Remember the last time you tried to achieve something similar. Did you run into any roadblocks? If so, list them. Then work out tactics for resolving or avoiding them and record what you worked out. Next review the roadblock and how you have worked out to deal with it. Does your gut feeling tell you you’re on the right track or not. If not, continue developing tactics until you find ones that will intuitively work.

“For every failure, there’s an alternative course of action. You just have to find it. When you come to a roadblock, take a
detour.” – Mary Kay Ash

What I’ve discussed today involves only simple modifications of the way that you already do things.

These modifications can significantly increase your success rate in doing moderately difficult things if you go through this five-step process before you act.

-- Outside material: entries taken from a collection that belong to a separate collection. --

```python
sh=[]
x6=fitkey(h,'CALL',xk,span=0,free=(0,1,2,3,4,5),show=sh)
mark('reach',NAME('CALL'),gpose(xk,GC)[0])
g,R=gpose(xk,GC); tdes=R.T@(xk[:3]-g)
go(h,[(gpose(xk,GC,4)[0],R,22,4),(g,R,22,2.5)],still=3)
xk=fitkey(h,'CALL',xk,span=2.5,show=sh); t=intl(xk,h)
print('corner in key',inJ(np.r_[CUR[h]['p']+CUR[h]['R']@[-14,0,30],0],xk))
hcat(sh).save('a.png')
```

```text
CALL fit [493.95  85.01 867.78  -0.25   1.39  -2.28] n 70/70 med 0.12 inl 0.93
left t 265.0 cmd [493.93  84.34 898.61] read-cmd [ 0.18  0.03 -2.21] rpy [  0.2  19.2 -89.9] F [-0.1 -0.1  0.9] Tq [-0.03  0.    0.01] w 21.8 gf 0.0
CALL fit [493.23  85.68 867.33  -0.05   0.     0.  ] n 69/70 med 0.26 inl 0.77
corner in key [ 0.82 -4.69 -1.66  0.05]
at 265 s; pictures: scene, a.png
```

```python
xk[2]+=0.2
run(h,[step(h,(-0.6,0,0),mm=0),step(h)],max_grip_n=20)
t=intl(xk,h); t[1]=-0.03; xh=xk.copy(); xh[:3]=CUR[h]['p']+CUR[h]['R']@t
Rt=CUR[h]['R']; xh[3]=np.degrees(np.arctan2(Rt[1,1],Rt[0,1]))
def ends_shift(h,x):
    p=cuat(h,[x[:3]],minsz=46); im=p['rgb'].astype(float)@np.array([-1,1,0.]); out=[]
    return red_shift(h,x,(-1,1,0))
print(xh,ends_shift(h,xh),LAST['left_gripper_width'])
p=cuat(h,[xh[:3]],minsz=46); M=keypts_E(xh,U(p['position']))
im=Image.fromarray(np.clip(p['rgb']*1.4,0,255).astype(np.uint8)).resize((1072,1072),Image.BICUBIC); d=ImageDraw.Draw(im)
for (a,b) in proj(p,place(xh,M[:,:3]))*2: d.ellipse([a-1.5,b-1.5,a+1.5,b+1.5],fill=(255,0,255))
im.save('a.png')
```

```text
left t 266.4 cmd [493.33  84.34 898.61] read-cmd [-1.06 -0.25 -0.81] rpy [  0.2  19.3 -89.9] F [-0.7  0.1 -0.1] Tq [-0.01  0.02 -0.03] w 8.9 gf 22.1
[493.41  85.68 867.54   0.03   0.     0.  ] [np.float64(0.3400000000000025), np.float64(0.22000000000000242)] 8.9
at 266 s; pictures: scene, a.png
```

In my subsequent posts, I will ratchet things up to a higher level. So stay tuned.

Again, here’s the Success Form 1 for your use in doing that, in setting yourself up for success.

https://stuartlichtman.com//successblog/files/success_form1.pdf

What We Just Covered

I explained the steps involved in Successfully Achieving and how you frustrate yourself when you fail to effectively perform any of them. I then described a simple modification of what you normally do that should meaningfully improve your Success rate.